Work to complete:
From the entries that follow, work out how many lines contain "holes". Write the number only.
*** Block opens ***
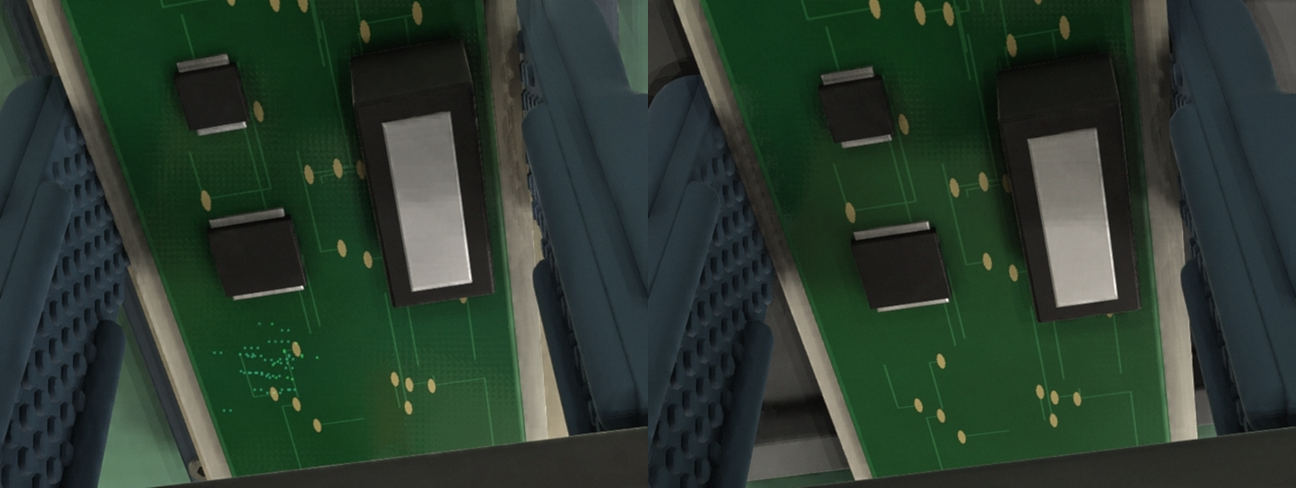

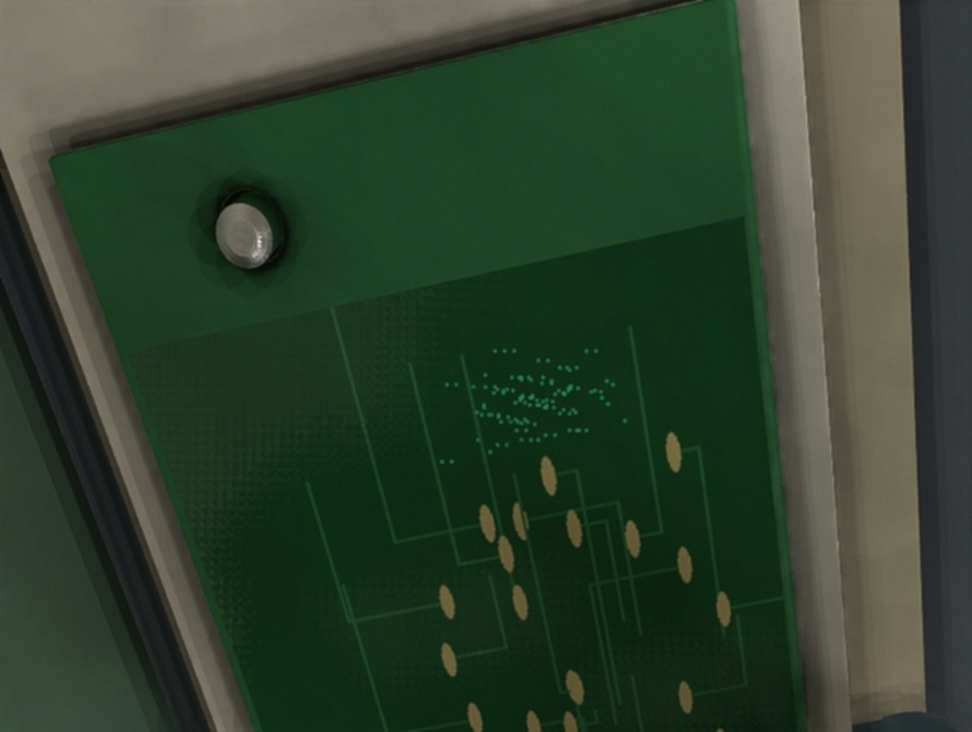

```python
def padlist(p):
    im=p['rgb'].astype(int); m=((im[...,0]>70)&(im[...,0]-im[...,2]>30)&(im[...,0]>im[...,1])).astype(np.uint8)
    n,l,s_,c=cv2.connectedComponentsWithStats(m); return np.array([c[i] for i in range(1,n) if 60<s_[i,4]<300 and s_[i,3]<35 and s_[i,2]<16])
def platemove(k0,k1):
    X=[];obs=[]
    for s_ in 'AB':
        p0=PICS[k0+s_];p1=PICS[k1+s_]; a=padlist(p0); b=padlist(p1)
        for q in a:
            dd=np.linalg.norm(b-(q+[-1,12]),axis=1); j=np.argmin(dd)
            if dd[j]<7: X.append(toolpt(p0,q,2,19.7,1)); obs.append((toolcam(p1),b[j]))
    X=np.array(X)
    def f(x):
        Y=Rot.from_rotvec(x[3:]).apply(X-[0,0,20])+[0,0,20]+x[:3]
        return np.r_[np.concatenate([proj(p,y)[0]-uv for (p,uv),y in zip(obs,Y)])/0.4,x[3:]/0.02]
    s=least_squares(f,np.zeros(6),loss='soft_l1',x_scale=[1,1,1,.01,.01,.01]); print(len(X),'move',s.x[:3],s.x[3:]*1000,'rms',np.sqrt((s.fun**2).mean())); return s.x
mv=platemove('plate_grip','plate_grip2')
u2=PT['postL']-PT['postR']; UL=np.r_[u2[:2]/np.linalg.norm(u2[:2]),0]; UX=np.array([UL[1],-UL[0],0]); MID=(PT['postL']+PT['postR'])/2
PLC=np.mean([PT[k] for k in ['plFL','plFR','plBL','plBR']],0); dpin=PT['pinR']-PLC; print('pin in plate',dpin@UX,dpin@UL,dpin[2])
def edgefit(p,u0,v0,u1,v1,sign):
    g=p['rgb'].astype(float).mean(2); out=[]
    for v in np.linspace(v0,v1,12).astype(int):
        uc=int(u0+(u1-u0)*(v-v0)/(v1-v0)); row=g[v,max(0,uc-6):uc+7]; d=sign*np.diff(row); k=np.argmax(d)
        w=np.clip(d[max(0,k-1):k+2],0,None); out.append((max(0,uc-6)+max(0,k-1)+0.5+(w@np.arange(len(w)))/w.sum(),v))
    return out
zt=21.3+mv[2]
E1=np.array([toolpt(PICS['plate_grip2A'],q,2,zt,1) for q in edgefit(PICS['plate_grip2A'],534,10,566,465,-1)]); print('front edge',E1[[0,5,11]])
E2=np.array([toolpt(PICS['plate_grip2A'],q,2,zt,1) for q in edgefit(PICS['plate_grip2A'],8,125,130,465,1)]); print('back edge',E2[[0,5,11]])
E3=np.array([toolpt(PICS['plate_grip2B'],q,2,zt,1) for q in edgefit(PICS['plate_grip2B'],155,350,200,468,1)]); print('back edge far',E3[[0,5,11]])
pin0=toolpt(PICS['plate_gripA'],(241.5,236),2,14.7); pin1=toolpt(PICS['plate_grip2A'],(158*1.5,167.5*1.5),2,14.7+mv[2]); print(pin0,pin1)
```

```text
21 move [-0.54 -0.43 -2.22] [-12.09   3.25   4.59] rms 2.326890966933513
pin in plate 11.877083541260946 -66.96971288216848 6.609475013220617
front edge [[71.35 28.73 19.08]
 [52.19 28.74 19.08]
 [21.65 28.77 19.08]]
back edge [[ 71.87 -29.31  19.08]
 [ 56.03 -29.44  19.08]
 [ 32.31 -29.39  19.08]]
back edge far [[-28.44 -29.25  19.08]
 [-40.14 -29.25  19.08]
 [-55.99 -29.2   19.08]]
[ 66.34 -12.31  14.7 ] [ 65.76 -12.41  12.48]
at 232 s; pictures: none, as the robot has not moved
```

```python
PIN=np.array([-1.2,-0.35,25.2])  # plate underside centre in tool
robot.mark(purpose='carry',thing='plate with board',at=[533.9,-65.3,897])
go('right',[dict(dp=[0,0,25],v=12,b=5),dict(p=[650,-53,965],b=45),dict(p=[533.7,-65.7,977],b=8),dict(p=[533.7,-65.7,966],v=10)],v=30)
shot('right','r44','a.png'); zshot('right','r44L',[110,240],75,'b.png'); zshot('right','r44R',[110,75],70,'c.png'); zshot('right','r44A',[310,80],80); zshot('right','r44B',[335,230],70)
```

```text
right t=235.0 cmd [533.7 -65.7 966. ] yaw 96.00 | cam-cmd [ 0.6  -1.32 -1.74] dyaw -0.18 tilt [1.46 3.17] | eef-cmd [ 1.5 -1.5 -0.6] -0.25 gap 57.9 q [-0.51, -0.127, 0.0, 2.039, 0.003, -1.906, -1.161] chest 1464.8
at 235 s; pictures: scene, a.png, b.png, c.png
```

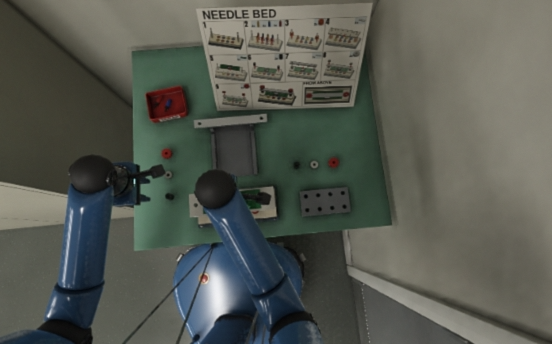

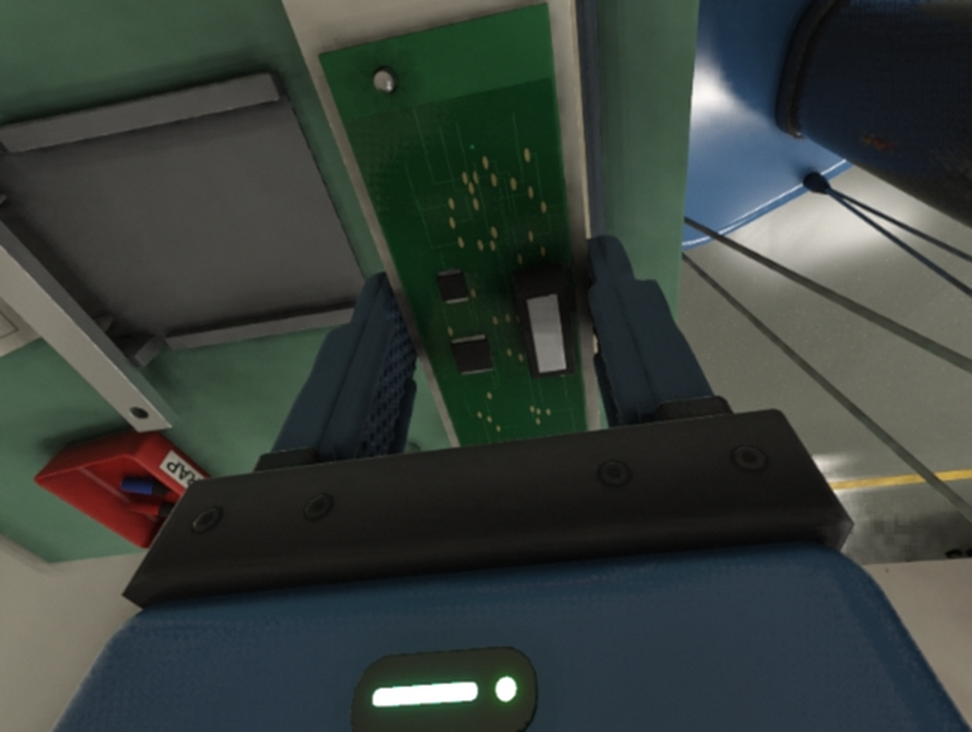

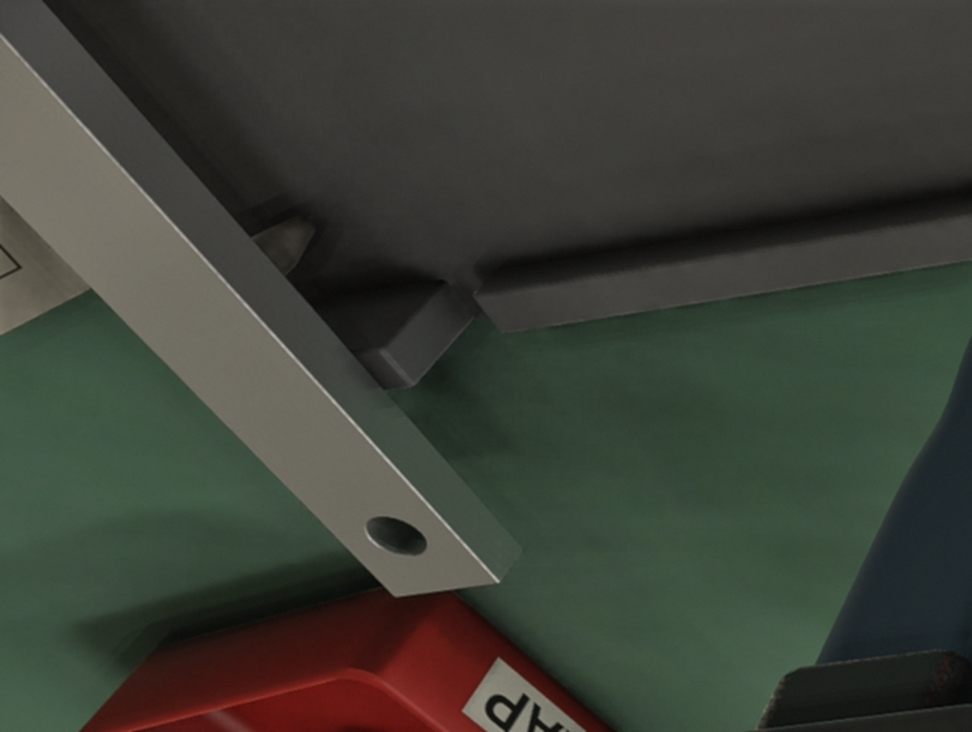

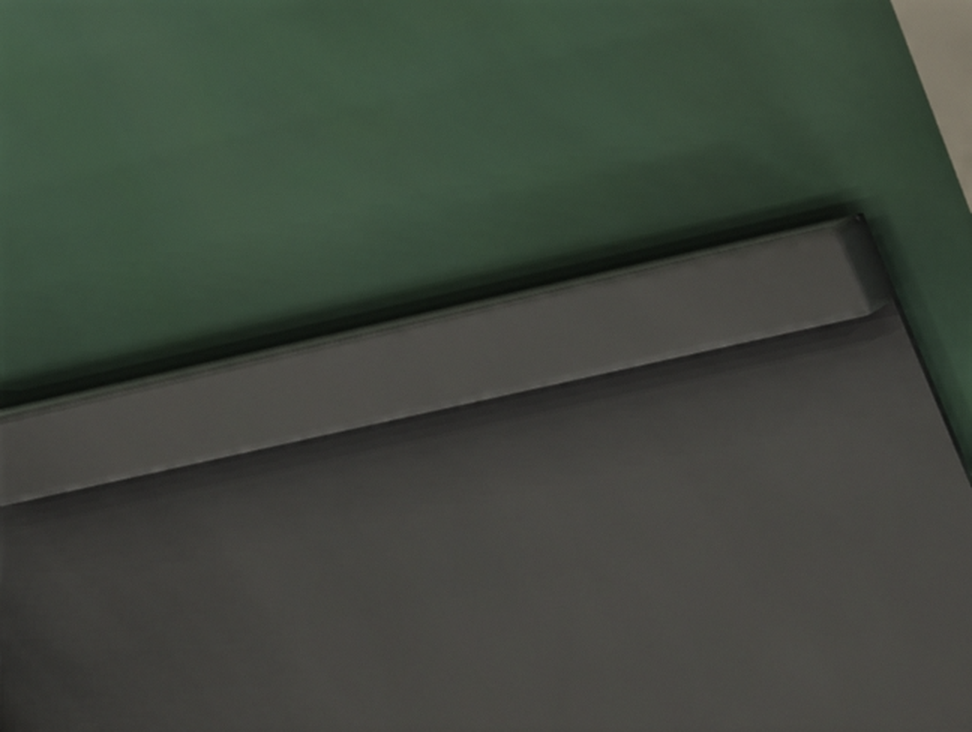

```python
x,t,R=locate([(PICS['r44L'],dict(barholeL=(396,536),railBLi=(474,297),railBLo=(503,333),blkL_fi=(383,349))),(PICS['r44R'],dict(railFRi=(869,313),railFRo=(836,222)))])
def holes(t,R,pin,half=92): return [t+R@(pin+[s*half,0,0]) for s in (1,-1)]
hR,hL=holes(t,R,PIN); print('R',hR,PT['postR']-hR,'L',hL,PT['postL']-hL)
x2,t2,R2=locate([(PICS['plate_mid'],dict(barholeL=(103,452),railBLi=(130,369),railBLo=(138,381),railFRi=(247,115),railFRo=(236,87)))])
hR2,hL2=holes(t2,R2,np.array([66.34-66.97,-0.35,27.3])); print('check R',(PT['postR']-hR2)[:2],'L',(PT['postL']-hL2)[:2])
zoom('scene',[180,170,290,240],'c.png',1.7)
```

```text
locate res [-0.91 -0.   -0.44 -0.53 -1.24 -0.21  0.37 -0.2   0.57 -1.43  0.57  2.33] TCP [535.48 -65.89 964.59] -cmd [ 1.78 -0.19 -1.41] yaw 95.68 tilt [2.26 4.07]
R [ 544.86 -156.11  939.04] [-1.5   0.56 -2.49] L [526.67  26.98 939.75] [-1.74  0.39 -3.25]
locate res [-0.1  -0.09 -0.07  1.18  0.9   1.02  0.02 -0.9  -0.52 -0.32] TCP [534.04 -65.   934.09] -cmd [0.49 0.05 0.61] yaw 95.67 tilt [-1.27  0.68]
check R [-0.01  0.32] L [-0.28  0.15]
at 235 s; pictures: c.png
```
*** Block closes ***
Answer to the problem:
3